In announcing the energy-efficiency initiative for city buildings, White added that this retrofit program was at the time the biggest such project among participating C40 cities.

In her now nearly six years as mayor, Parker has continued to pursue White’s general engagement with climate issues. Some examples:

  • In June 2011, she was chosen as the top winner in the U.S. Conference of Mayors’ 2011 Mayors’ Climate Protection Awards, recognizing programs of Houston’s Green Buildings Initiative, aimed at boosting energy efficiency.
  • In November 2013, Parker was selected to be a member of President Barack Obama’s Task Force on Climate Preparedness and Resilience, which was asked to develop recommendations on the best ways the federal government can support state, local and tribal leaders get ready for the impacts of climate change.
  • In February 2014, Parker was one of two U.S. mayors (the other was Los Angeles Mayor Eric Garcetti) to become members of the C40 Steering Committee. Other Steering Committee members include London Mayor Boris Johnson and Rio de Janeiro Mayor Eduardo Paes.
  • In September 2014, the Houston mayor joined Garcetti and Philadelphia Mayor Michael Nutter in launching the Mayors’ National Climate Action Agenda, a project involving a “mayor-to-mayor, city-to-city outreach effort” to occur over the ensuing year. The initiative’s announced aims included building city-level political support for federal regulations to reduce emissions, advocating U.S.  leadership to achieve an agreement for global reductions at the Paris conference, and local-level commitments for cutting greenhouse gases. The effort, Parker’s office said, “is intended to demonstrate that emission reduction projects are not only viable, but essential initiatives that must be embraced and scaled across the country.”
  • In June, Parker used the occasion of the U.S. Conference of Mayors’ 83rd annual meeting to promote the efforts of the Mayors National Climate Action Agenda and announced a campaign to support Obama in achieving such a pact. (Since it started, mayors of another 24 cities including Austin, Atlanta, Charlotte, N.C., Orlando, Fla., Phoenix and Salt Lake City, Utah, have joined the initiative, Garcetti announced at the same time.)
  • In July, Garcetti and Parker issued another statement calling for a strong agreement at the Paris conference. The occasion was a Vatican symposium on climate change attended by several members of the Mayor’s National Climate Change Agenda who signed a papal declaration for climate action.
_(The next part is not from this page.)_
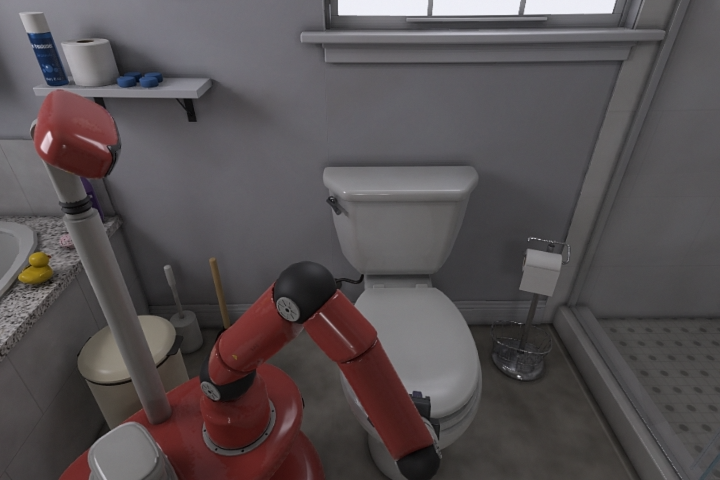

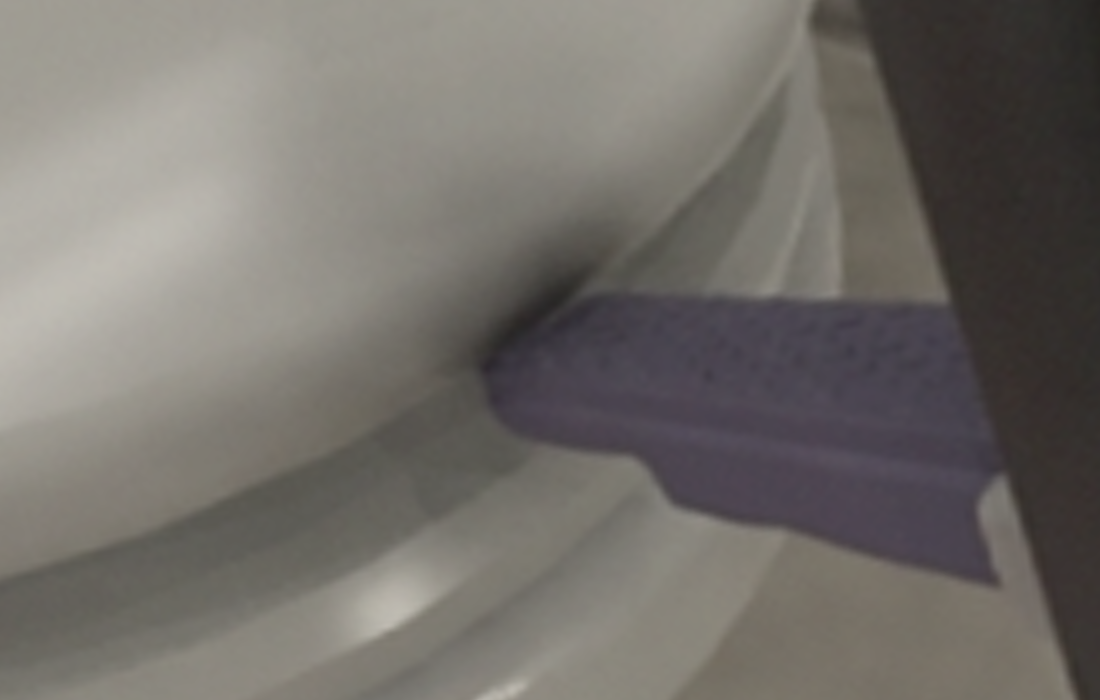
  • In August, the Houston and Los Angeles mayors teamed up again to issue a statement supporting the Obama administration’s Clean Power Plan upon its release in final form. The plan, aimed at cutting greenhouse-gas emissions from existing power plants, has been strongly criticized by Texans and others in the Republican House and Senate majorities in Congress. The the two mayors were clearly targeting that stance when they declared it was time for “action” to reduce emissions, not “more debate on climate change from Washington.”